Houston. La empresa energética BP Plc se preparaba este sábado para el regreso de buques y trabajadores al sitio del derrame de petróleo en el Golfo de México, pero las labores para contener permanentemente la filtración podrían tardar una semana o más en reanudarse, según funcionarios.

Reconectar una plataforma de perforación a un pozo de alivio para detener para siempre el vertido podría tomar ese lapso de tiempo, dijo Robert Donaldson, portavoz del equipo de supervisión del derrame del Gobierno estadounidense.

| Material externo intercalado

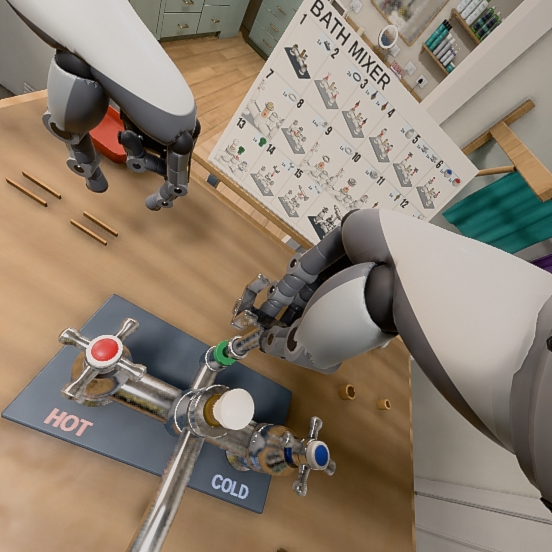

Más tarde, el jefe del equipo de respuesta del Gobierno estadounidense, el almirante retirado Thad Allen, dijo que los trabajos tardarían al menos entre 7 y 9 días en ser retomados.

"El Development Driller 3 ha iniciado su regreso, ya que la tormenta no es tan fuerte como pensamos que sería", dijo Donaldson.

BP ha afirmado que espera cerrar permanentemente la filtración para mediados de agosto.

En tanto, Kenneth Feinberg, el administrador independiente que dirige el fondo de 20.000 millones de dólares establecido por BP Plc para compensar a las personas por las pérdidas financieras derivadas del derrame, dijo que la gigante británica está demorando los pagos a las víctimas.

"Me preocupa que BP esté demorando los reclamos. Sí, BP está demorando. Dudo que lo estén retrasando por dinero, no es eso. Simplemente no creo que tengan las respuestas a las preguntas (de los solicitantes)", dijo Feinberg a periodistas en Alabama.

Regreso de buques.  La plataforma y otros buques estaban siendo preparados el sábado para volver al lugar del derrame tras haber dejado la zona ante la cercanía de la depresión tropical Bonnie, sostuvo un portavoz de BP.

"Se está preparando a la plataforma para retornarla al sitio del derrame tan rápido como sea posible", dijo Jessie Baker, portavoz de BP, quien no pudo aclarar cuándo se reanudarían las operaciones de la plataforma.

El Centro Nacional de Huracanes de Estados Unidos (CNH) dijo que la depresión tropical Bonnie tenía menos probabilidades de volver a desarrollarse en una tormenta y que podría degenerar en una zona de bajas presiones durante el sábado.

La cercanía de la tormenta forzó a muchos trabajadores y buques en el lugar del derrame a evacuar.

"Pensamos que el sistema ya no amenaza con convertirse de nuevo en tormenta tropical", dijo Lixion Avila, meteorólogo del centro de huracanes con sede en Miami.

El funcionario dijo que Bonnie, que el viernes fue degradada desde tormenta tropical a depresión a su paso por el sur de Florida hacia el Golfo de México, podría disiparse en una zona amplia de baja presión si sus vientos sostenidos caen otras 5 millas (8 kilómetros) por hora más tarde el sábado.

La tormenta se encaminaba a tocar tierra entre la costa de Luisiana y el territorio noroeste de Florida a última hora del sábado.

El dañado pozo submarino -que se encuentra 1,6 kilómetros bajo la superficie del mar- está frente a la costa de Luisiana.

BP selló la filtración la semana pasada con una cúpula de contención que detuvo el flujo por primera vez tras la explosión del 20 de abril que causó la muerte de 11 trabajadores e inició el peor derrame de crudo en la historia de Estados Unidos.

Los preparativos por el paso de Bonnie también retrasaron otra solución potencial al desastre, el lanzamiento de la operación "static kill" para bombear lodo pesado y posiblemente enviarlo al pozo averiado para su cierre. Funcionarios estadounidenses señalaron que la operación podría tardar entre tres y cinco días en ser retomada.